ATHENS – It was only the eighth day of practice, but it looked like it may have been the future of Georgia’s offensive line: freshman Andrew Thomas with the first team. Ditto for redshirt freshmen Solomon Kindley and Ben Cleveland. And freshman like Isaiah Wilson, Netori Johnson and Justin Shaffer shuffling in for reps at various positions.
“There’s a lot of guys moving around,” said Dyshon Sims, the versatile senior who’s been working with all those heralded youngsters – but also trying to compete with them.
Offensive line is the new quarterback, as far as the Bulldogs go this preseason. It’s the spot where the pecking order will be closely watched and analyzed. And the O-line could be handled the same way it was last year: The younger guy with the most long-term potential may win a job, even if he’s not quite the best option right away.
Three starting spots were vacated after last season. Two are basically set: Lamont Gaillard and Isaiah Wynn at left tackle. The other three spots are a source of great interest.
Head coach Kirby Smart, when asked about the upcoming decisions, acknowledged it could be “very similar to Jacob and Greyson last year.” Greyson Lambrt, the fifth-year senior, started the opener but gave way to freshman Jacob Eason the second week.
So this year with the offensive line, you could see a scenario where one of the rookies either starts or plays early over a veteran, with the thinking that experience will make them better.
“It’s a critical decision,” Smart said. “We’ve always said we want to play the guys who give us the best opportunity to win. Well in game one that may not be the same as game 2,3, 4, 5. So when we make those decisions we make them based on own the road, who’s going to be the best guy down the road. That doesn’t mean that that guy might start. …
“Very similar to Jacob and Greyson last year. We’re trying to decide who’s going to be the best guy down the road. It doesn’t mean that guy’s going to start right away. It just means that guy’s going to be ready to play and going to be developed.”
Cleveland, the much-hyped recruit last year, was working first-team at right tackle on Tuesday, with Thomas and Kindley at the guards. The latter wasn’t a surprise – Kindley was first-team coming out of spring – while the Cleveland and Thomas spots were largely the result of Wynn’s absence: He is out with illness right now, so the team is experimenting.

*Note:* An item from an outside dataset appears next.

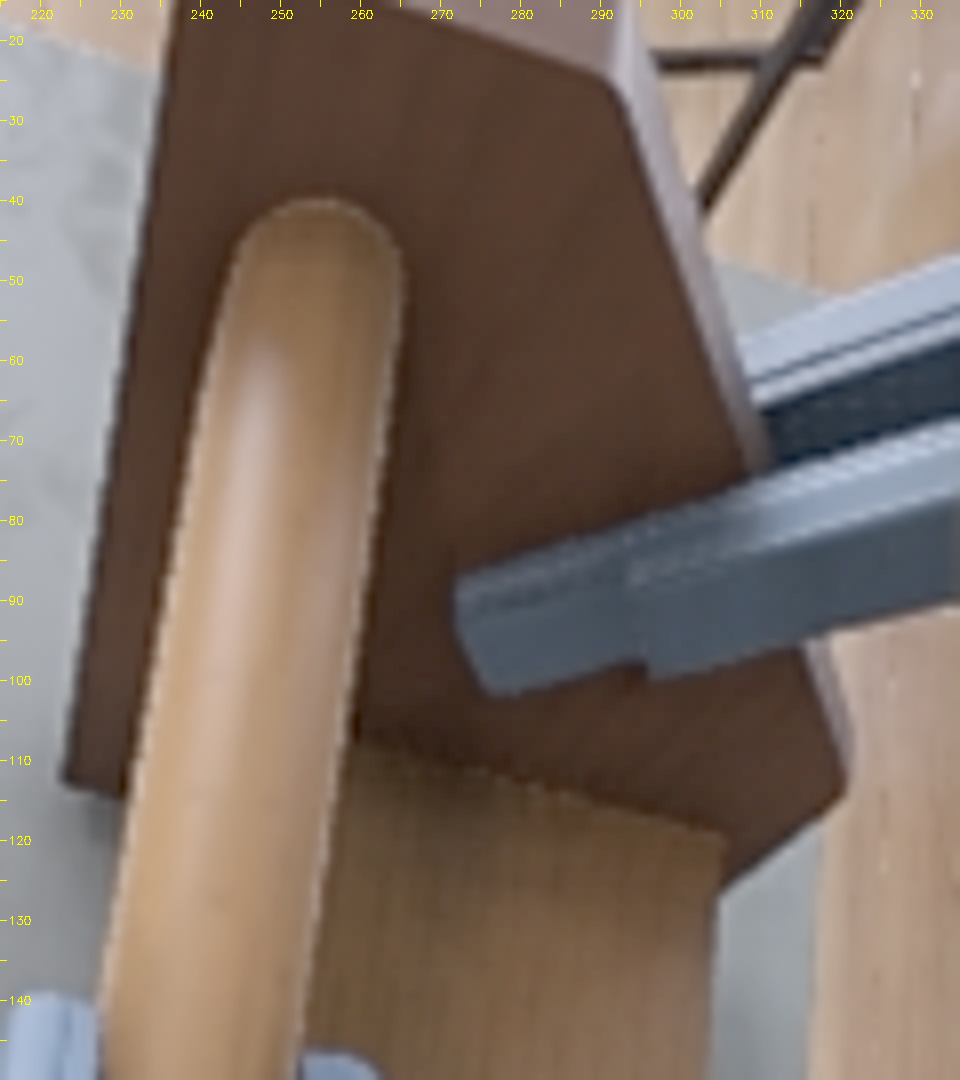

But the fact Thomas was at left guard, after coming in as a highly-regarded tackle prospect, is very intriguing. That could be about this season, but also the future, as he could just slide one spot over to replace Wynn.
“He’s a future left tackle. That’s what we think he is,” Smart said of Thomas. “But we have to play our best players.”
Smart also said that Thomas was “catching up quick,” and has the athletic ability to play multiple positions.
Cleveland, meanwhile, is in the mix at right tackle along with Wilson, the five-star recruit. Cleveland’s seeming ascension would seem like manna from heaven for the fans who constantly ask about him. But Smart cautioned that it could be temporary.
“It says that he’s the right tackle today as of Practice 8. That’s all it says,” Smart said. “He’s got to continue to get better. We expect more from him. We’re searching for a right tackle.”
That could still end up being Sims, who was only at left tackle on Tuesday because of Sims’ absence.
“Dyshon was probably playing better than (Cleveland). But Ben has a lot of potential,” Smart said. “He has a lot of great size. So does Isaiah Wilson. But neither one are playing up to the standards of what we expect right now. So we’ve got to keep growing.”
Georgia’s first scrimmage will be Saturday. The situation could have a bit more clarity after that. Then it should settle a week later after the second scrimmage. Right now it appears the staff wants to find not only a starting five, but a few top backups who will rotate in. It will be about playing the best guys in 2017 – while also getting ready for 2018.
“I like the talent level of all those young kids,” offensive coordinator Jim Chaney said. “I don’t believe there’s a young kid there where we go, Oh my goodness what were we thinking? These are kids that can move, can bend, can twist, and have the stature that we’re looking for. How quick can they learn the technical side and be as quick as we need them to be remains to be seen. But as we sit here after one week I’m very tickled with all those kids and I think they’ll all be competing to be in the depth chart, and being on that bus.”